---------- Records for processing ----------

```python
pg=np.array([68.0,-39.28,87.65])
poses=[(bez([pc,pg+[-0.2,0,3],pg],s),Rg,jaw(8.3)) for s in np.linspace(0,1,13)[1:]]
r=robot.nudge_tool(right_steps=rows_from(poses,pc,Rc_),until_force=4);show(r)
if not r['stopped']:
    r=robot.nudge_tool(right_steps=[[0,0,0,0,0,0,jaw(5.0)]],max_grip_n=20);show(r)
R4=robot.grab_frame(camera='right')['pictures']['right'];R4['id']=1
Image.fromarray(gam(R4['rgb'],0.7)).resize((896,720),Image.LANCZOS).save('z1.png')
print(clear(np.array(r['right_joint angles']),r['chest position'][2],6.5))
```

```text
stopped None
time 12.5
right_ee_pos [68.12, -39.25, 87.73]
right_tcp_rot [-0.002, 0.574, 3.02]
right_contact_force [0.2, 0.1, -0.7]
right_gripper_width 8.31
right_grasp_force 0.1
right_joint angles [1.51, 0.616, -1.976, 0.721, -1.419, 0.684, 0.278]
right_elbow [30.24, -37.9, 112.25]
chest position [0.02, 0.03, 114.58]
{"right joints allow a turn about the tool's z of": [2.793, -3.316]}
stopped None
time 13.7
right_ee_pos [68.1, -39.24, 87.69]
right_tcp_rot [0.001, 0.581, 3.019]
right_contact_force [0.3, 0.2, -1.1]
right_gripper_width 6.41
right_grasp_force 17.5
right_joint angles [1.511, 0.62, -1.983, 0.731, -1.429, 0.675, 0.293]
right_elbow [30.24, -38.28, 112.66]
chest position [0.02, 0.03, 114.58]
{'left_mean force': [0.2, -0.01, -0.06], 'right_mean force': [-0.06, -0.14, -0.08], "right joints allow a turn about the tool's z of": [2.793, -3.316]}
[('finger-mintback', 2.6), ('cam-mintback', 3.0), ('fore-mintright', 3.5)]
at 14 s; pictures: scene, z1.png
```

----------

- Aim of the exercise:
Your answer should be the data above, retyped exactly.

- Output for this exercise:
```python
pg=np.array([68.0,-39.28,87.65])
poses=[(bez([pc,pg+[-0.2,0,3],pg],s),Rg,jaw(8.3)) for s in np.linspace(0,1,13)[1:]]
r=robot.nudge_tool(right_steps=rows_from(poses,pc,Rc_),until_force=4);show(r)
if not r['stopped']:
    r=robot.nudge_tool(right_steps=[[0,0,0,0,0,0,jaw(5.0)]],max_grip_n=20);show(r)
R4=robot.grab_frame(camera='right')['pictures']['right'];R4['id']=1
Image.fromarray(gam(R4['rgb'],0.7)).resize((896,720),Image.LANCZOS).save('z1.png')
print(clear(np.array(r['right_joint angles']),r['chest position'][2],6.5))
```

```text
stopped None
time 12.5
right_ee_pos [68.12, -39.25, 87.73]
right_tcp_rot [-0.002, 0.574, 3.02]
right_contact_force [0.2, 0.1, -0.7]
right_gripper_width 8.31
right_grasp_force 0.1
right_joint angles [1.51, 0.616, -1.976, 0.721, -1.419, 0.684, 0.278]
right_elbow [30.24, -37.9, 112.25]
chest position [0.02, 0.03, 114.58]
{"right joints allow a turn about the tool's z of": [2.793, -3.316]}
stopped None
time 13.7
right_ee_pos [68.1, -39.24, 87.69]
right_tcp_rot [0.001, 0.581, 3.019]
right_contact_force [0.3, 0.2, -1.1]
right_gripper_width 6.41
right_grasp_force 17.5
right_joint angles [1.511, 0.62, -1.983, 0.731, -1.429, 0.675, 0.293]
right_elbow [30.24, -38.28, 112.66]
chest position [0.02, 0.03, 114.58]
{'left_mean force': [0.2, -0.01, -0.06], 'right_mean force': [-0.06, -0.14, -0.08], "right joints allow a turn about the tool's z of": [2.793, -3.316]}
[('finger-mintback', 2.6), ('cam-mintback', 3.0), ('fore-mintright', 3.5)]
at 14 s; pictures: scene, z1.png
```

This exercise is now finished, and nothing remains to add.